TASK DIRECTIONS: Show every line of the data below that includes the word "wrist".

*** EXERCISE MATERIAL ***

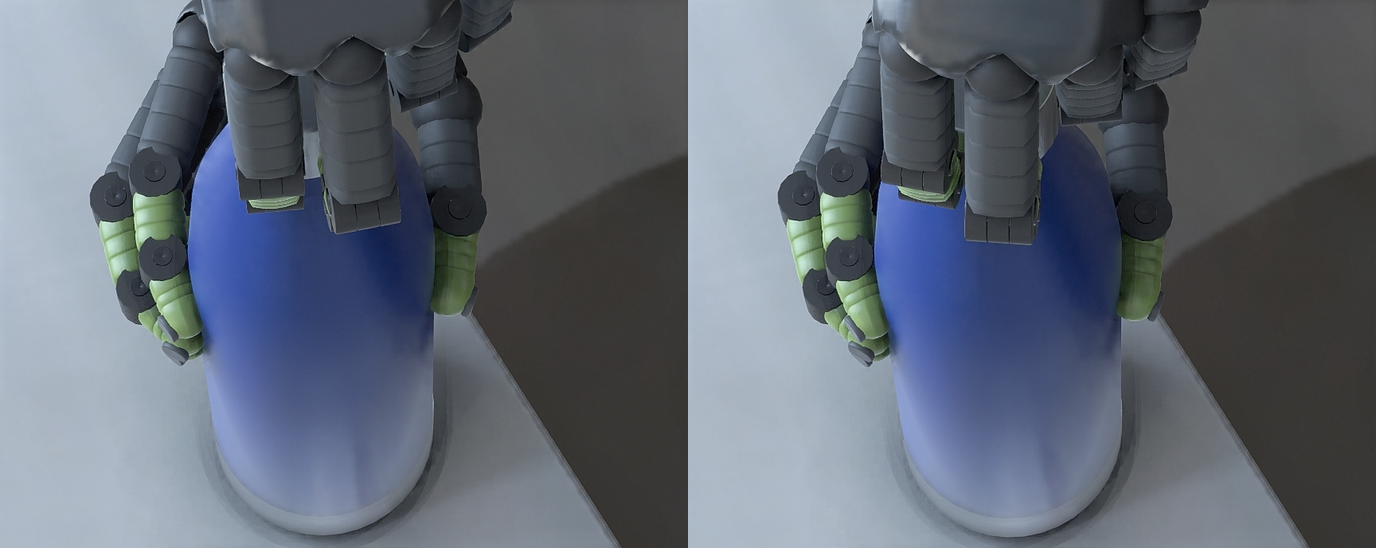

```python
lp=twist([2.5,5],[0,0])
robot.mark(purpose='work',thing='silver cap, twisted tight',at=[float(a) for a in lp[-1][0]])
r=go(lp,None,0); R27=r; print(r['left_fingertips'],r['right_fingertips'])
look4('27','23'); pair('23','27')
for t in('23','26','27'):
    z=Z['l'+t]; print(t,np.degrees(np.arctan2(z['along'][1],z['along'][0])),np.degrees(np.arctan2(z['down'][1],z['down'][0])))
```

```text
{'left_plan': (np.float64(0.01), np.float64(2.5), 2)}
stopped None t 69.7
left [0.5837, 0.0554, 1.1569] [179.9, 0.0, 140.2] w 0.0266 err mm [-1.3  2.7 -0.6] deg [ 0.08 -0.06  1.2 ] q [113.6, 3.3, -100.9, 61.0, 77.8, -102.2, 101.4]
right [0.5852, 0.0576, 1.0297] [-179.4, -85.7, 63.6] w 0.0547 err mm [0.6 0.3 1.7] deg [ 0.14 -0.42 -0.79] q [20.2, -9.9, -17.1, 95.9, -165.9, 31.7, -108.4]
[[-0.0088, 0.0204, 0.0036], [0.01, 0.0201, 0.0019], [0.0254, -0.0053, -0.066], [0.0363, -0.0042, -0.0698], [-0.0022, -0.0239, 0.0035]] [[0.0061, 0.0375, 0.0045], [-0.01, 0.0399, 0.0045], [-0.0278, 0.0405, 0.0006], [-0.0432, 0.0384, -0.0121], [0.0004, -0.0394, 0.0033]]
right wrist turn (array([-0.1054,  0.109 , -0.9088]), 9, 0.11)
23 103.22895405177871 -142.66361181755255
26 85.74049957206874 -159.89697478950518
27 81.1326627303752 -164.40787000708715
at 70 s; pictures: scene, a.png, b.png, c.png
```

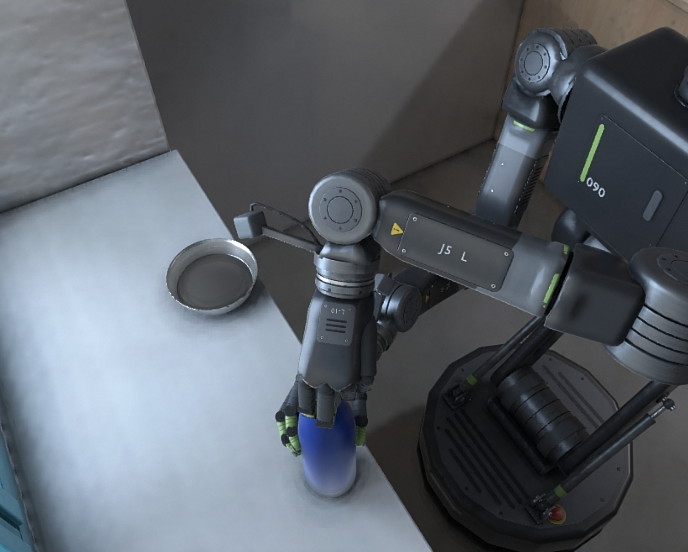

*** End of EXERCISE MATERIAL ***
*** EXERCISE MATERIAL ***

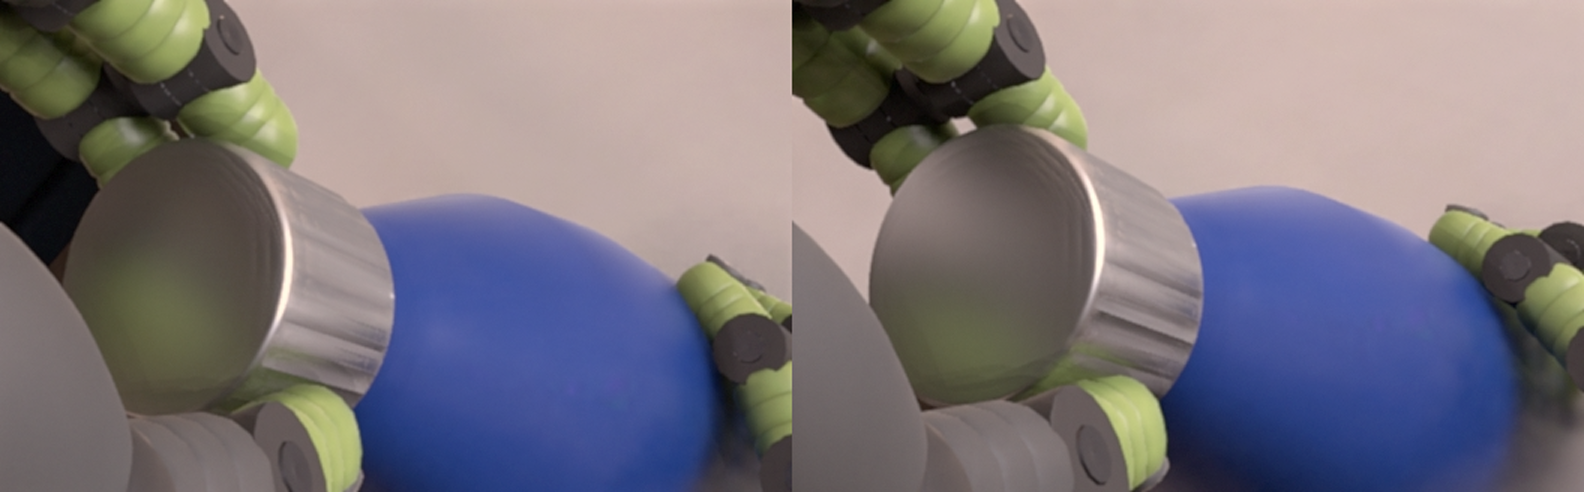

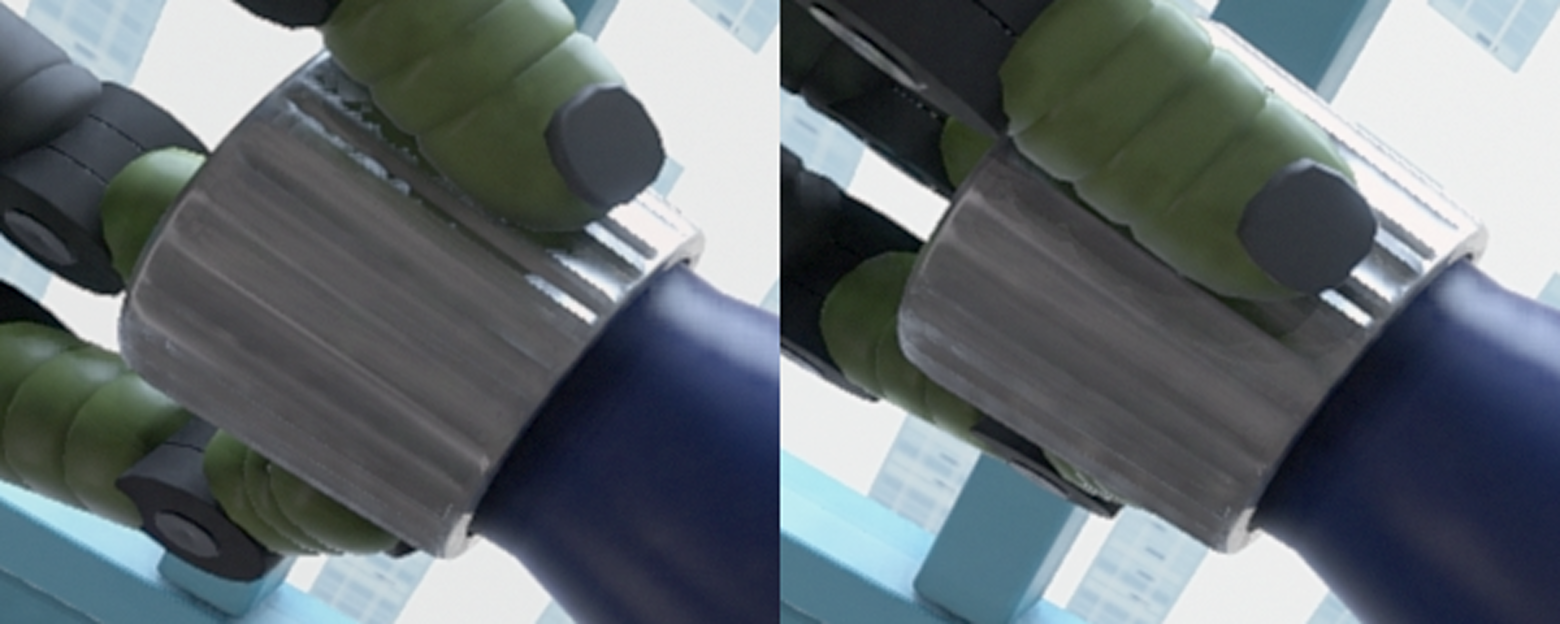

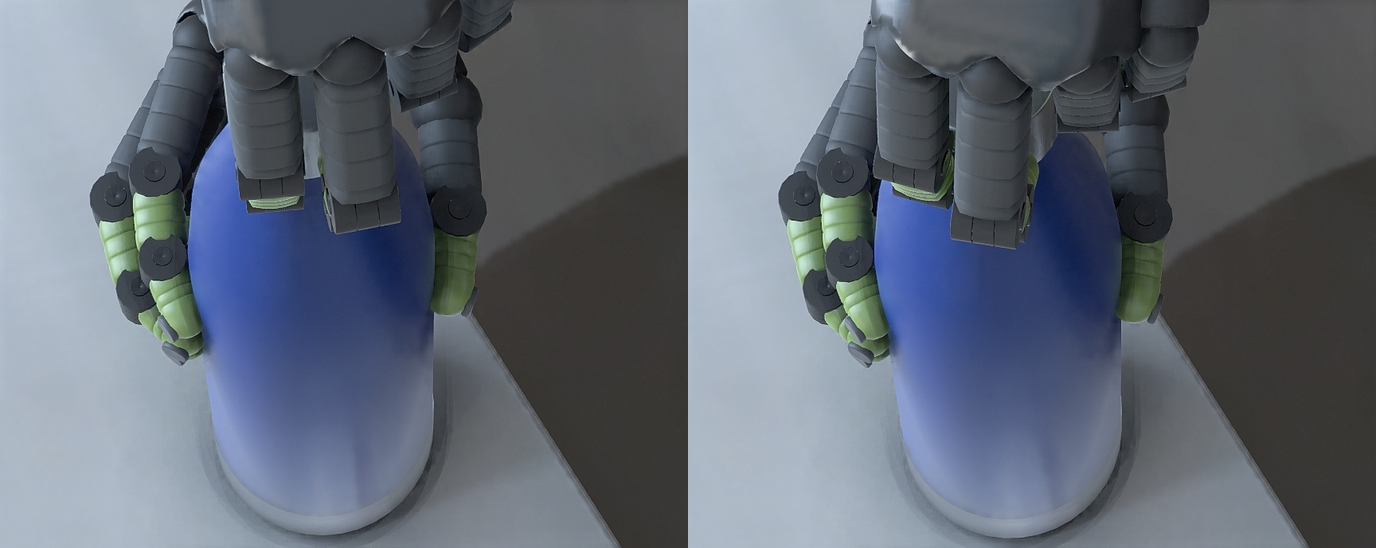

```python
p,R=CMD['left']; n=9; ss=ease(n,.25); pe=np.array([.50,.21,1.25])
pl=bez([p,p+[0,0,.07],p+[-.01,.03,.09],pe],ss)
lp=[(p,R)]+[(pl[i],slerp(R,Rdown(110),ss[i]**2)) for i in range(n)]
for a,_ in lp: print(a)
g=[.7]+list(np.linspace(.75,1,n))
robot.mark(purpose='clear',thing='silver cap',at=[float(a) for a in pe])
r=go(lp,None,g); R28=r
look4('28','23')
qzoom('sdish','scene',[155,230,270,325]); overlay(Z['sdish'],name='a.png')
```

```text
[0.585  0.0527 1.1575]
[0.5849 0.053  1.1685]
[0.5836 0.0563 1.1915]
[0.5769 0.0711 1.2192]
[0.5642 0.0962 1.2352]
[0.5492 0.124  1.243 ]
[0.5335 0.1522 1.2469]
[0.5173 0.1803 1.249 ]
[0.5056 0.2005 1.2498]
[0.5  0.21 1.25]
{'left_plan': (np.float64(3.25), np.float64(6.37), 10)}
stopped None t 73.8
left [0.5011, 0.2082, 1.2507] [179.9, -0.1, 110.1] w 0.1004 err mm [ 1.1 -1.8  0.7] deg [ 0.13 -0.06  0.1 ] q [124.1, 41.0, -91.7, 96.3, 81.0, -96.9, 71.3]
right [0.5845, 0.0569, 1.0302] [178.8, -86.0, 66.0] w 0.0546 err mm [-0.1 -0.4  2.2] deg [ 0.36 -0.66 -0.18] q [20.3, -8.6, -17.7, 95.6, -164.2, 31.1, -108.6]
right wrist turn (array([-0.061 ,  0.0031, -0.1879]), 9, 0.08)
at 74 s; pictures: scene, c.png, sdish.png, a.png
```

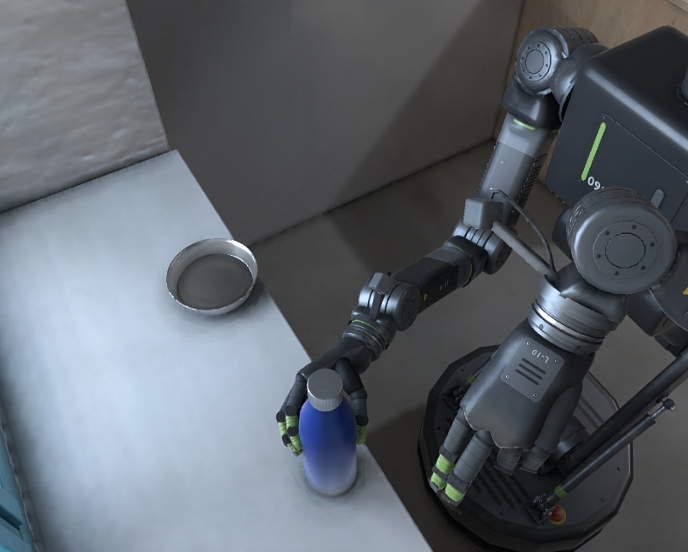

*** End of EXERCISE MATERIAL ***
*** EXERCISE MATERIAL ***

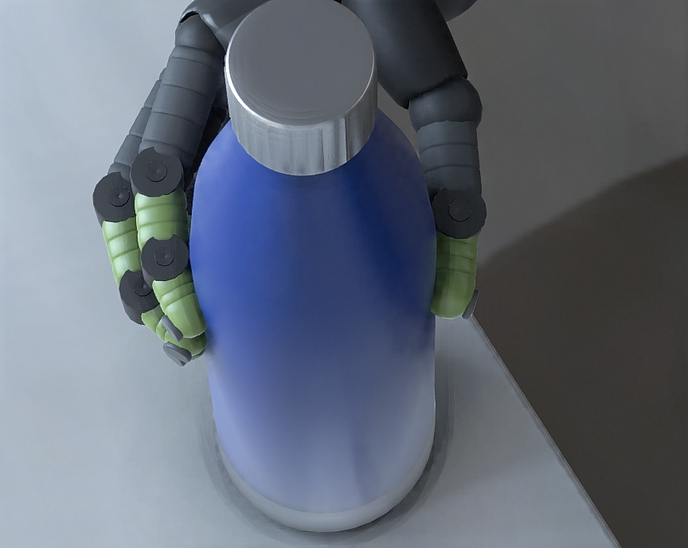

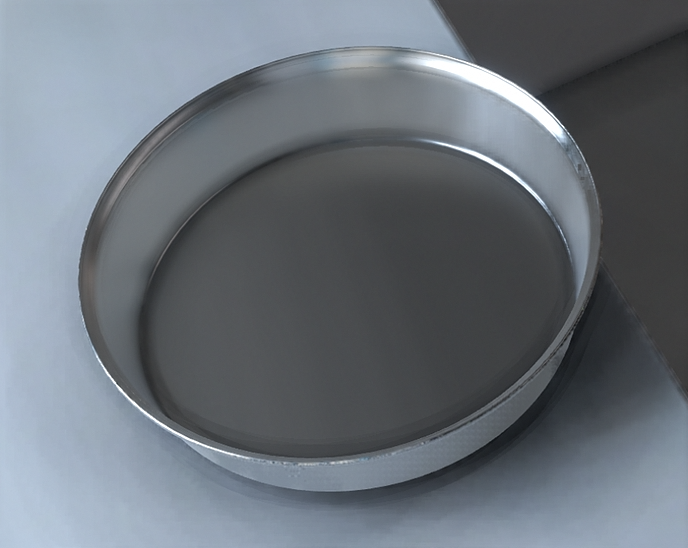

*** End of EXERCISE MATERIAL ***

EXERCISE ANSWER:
right wrist turn (array([-0.1054,  0.109 , -0.9088]), 9, 0.11)
right wrist turn (array([-0.061 ,  0.0031, -0.1879]), 9, 0.08)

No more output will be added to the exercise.